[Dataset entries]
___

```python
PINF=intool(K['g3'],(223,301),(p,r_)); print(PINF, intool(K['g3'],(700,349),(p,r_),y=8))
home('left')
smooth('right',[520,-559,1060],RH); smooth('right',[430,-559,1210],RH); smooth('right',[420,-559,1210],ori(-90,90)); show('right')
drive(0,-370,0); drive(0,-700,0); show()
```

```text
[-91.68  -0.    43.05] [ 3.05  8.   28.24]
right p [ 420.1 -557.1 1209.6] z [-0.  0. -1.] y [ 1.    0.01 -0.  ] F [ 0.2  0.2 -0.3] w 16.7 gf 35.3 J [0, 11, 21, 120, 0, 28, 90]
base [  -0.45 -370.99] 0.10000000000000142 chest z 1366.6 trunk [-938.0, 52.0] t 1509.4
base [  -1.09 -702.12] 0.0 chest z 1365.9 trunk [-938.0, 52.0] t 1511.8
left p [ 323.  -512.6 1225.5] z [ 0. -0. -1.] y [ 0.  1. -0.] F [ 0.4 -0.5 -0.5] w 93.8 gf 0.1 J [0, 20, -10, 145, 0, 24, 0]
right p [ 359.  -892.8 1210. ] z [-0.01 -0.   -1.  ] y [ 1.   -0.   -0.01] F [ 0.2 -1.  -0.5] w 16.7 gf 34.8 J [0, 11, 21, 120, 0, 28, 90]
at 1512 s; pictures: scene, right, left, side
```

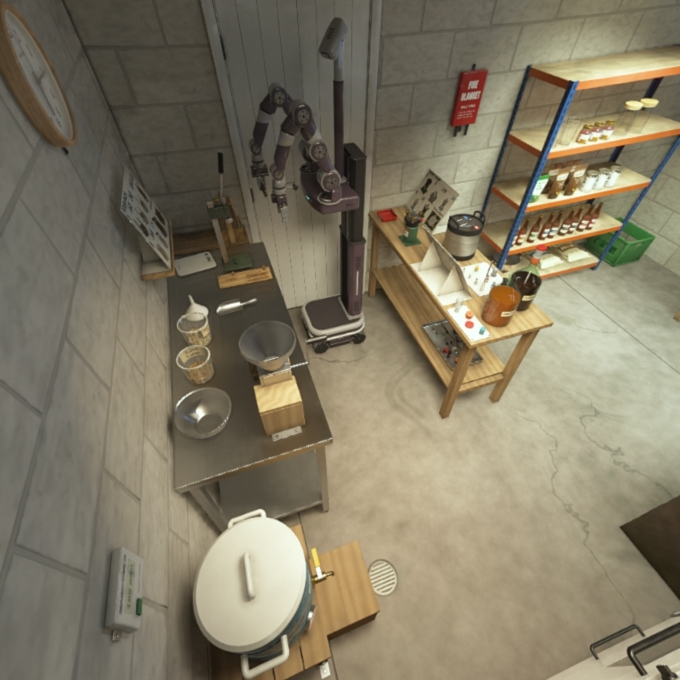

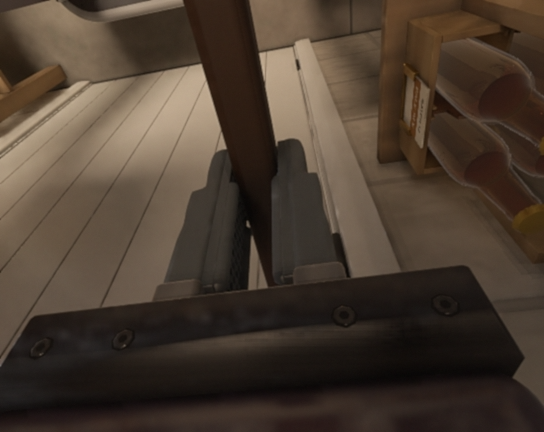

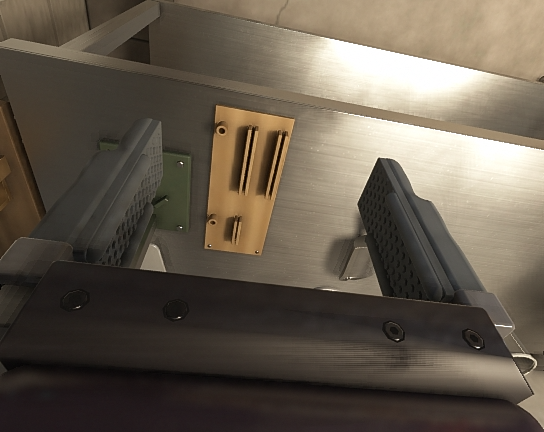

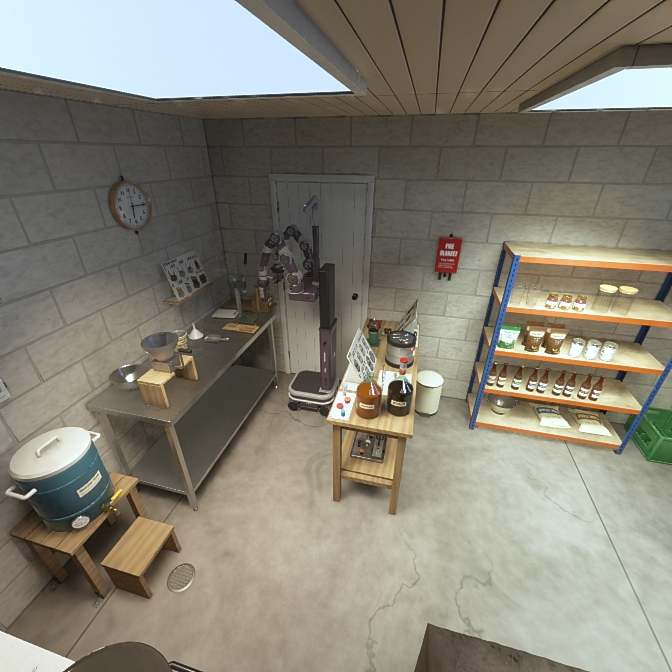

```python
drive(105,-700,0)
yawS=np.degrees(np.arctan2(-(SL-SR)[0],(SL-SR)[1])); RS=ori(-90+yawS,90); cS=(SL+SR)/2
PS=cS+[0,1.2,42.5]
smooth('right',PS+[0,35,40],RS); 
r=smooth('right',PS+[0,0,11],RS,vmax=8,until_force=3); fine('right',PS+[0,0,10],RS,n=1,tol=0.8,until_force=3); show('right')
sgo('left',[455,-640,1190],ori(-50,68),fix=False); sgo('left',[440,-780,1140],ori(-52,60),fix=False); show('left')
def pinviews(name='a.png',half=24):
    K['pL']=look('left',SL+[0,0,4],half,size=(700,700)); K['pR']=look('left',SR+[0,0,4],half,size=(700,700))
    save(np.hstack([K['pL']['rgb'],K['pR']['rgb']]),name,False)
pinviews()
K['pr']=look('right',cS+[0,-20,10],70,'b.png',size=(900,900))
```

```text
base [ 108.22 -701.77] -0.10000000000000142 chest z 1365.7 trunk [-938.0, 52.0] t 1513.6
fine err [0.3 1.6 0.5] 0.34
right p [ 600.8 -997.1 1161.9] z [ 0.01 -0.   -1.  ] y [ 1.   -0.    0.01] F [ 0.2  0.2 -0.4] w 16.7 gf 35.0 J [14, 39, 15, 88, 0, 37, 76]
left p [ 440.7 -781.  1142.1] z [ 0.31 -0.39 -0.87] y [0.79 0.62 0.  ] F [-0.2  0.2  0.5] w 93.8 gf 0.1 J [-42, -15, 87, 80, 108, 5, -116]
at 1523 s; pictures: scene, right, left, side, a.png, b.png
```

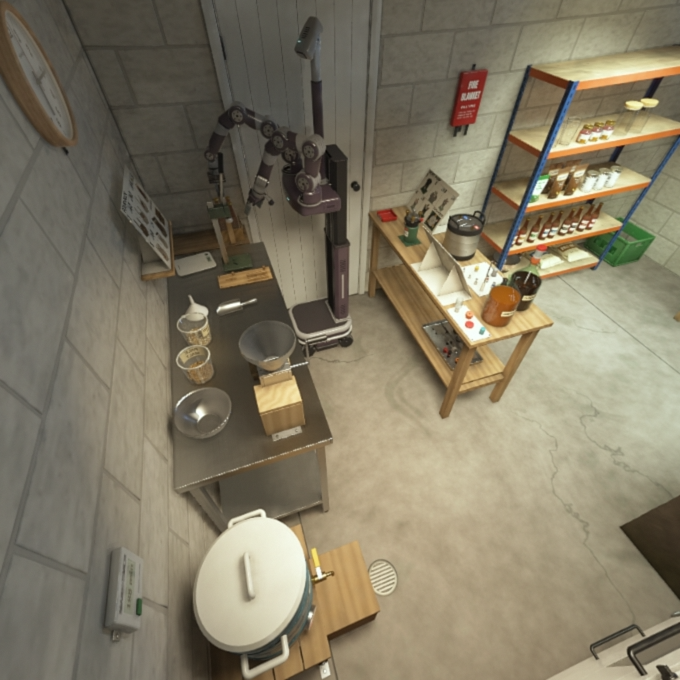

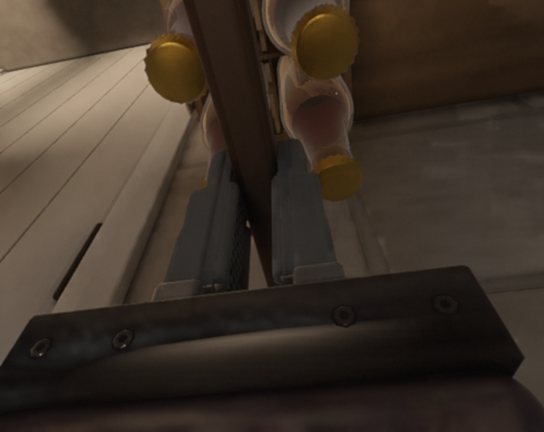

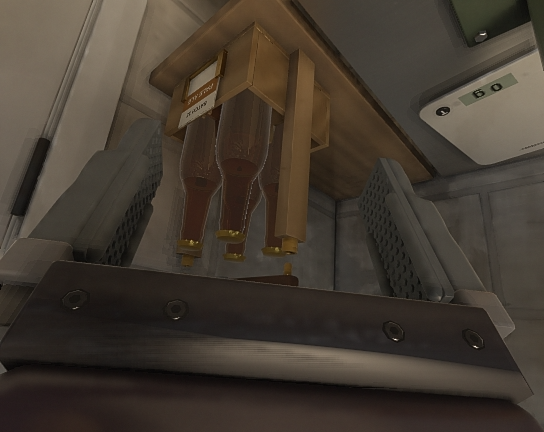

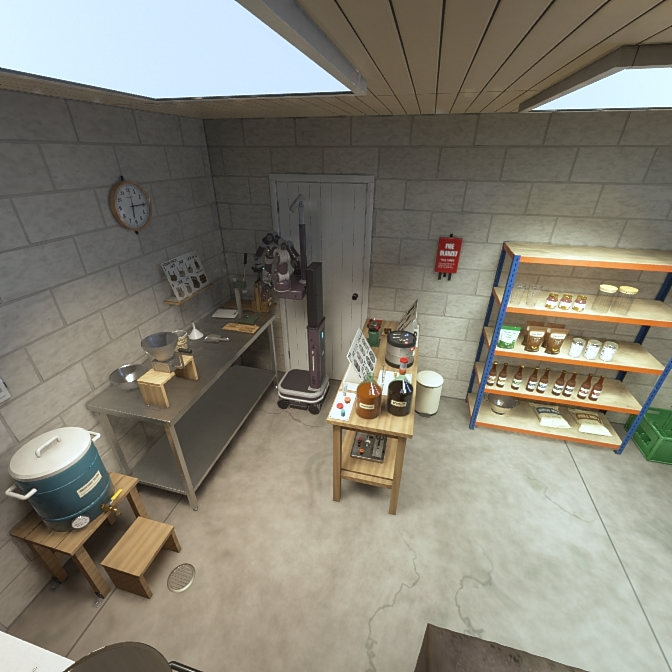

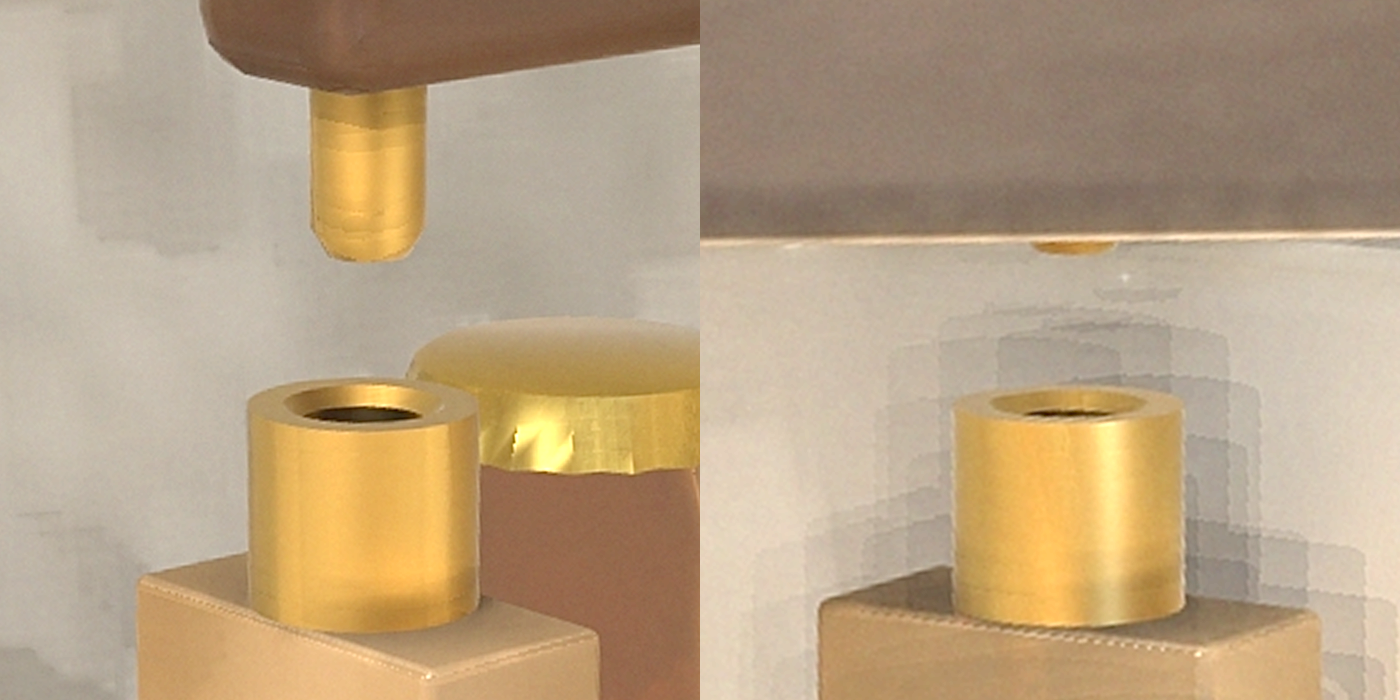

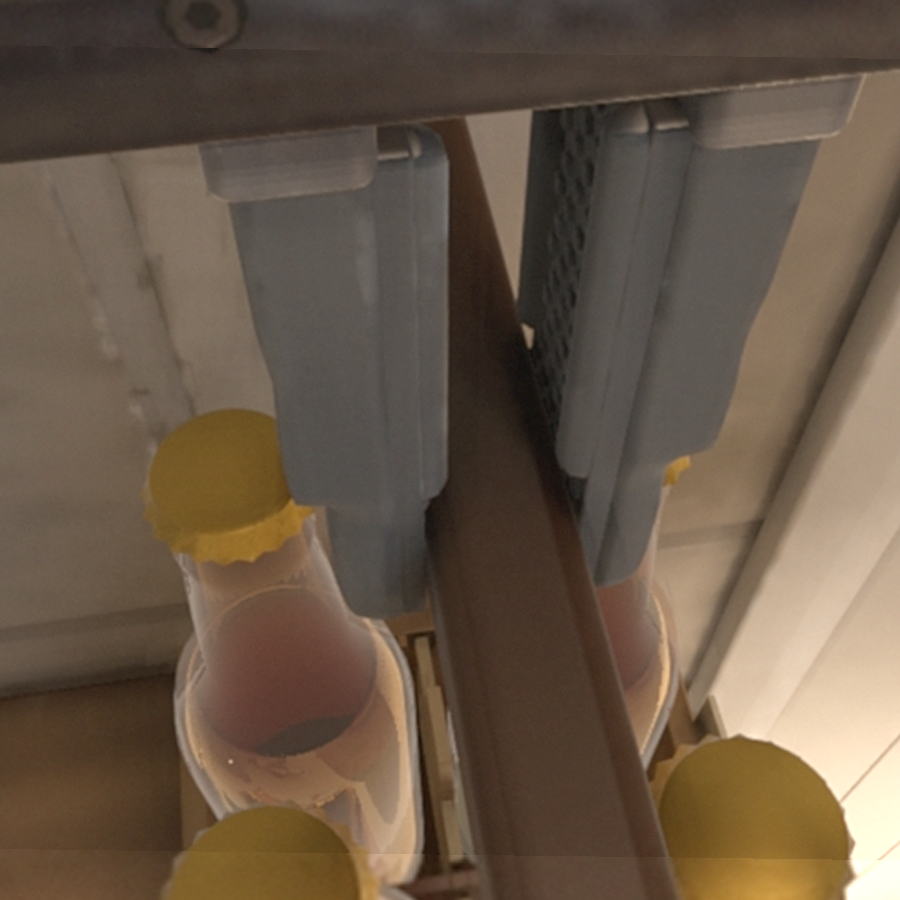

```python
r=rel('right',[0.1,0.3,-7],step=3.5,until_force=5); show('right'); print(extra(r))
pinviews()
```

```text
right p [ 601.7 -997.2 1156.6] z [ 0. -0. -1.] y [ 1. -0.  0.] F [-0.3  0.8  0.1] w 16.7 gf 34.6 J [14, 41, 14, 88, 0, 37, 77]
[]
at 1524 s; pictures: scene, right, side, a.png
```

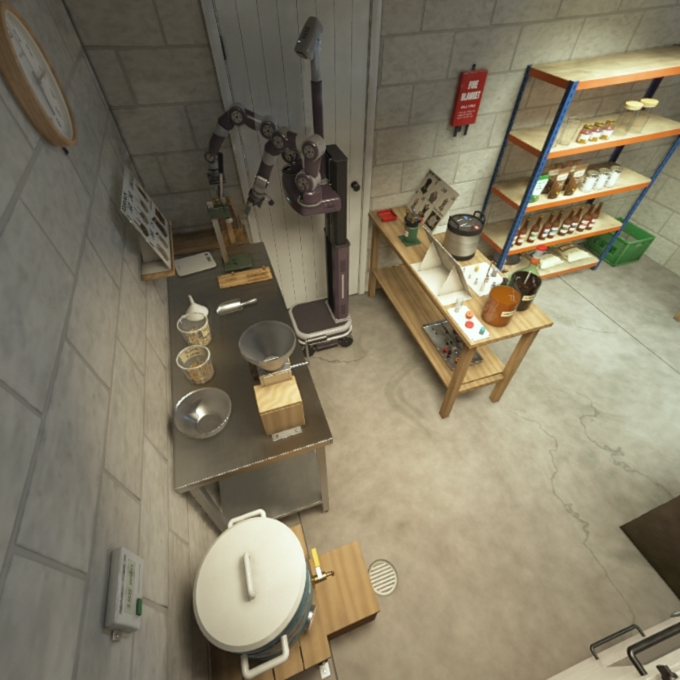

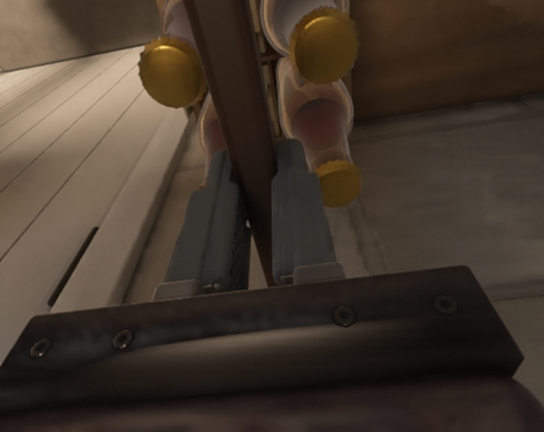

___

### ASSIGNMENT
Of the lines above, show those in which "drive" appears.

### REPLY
drive(0,-370,0); drive(0,-700,0); show()
drive(105,-700,0)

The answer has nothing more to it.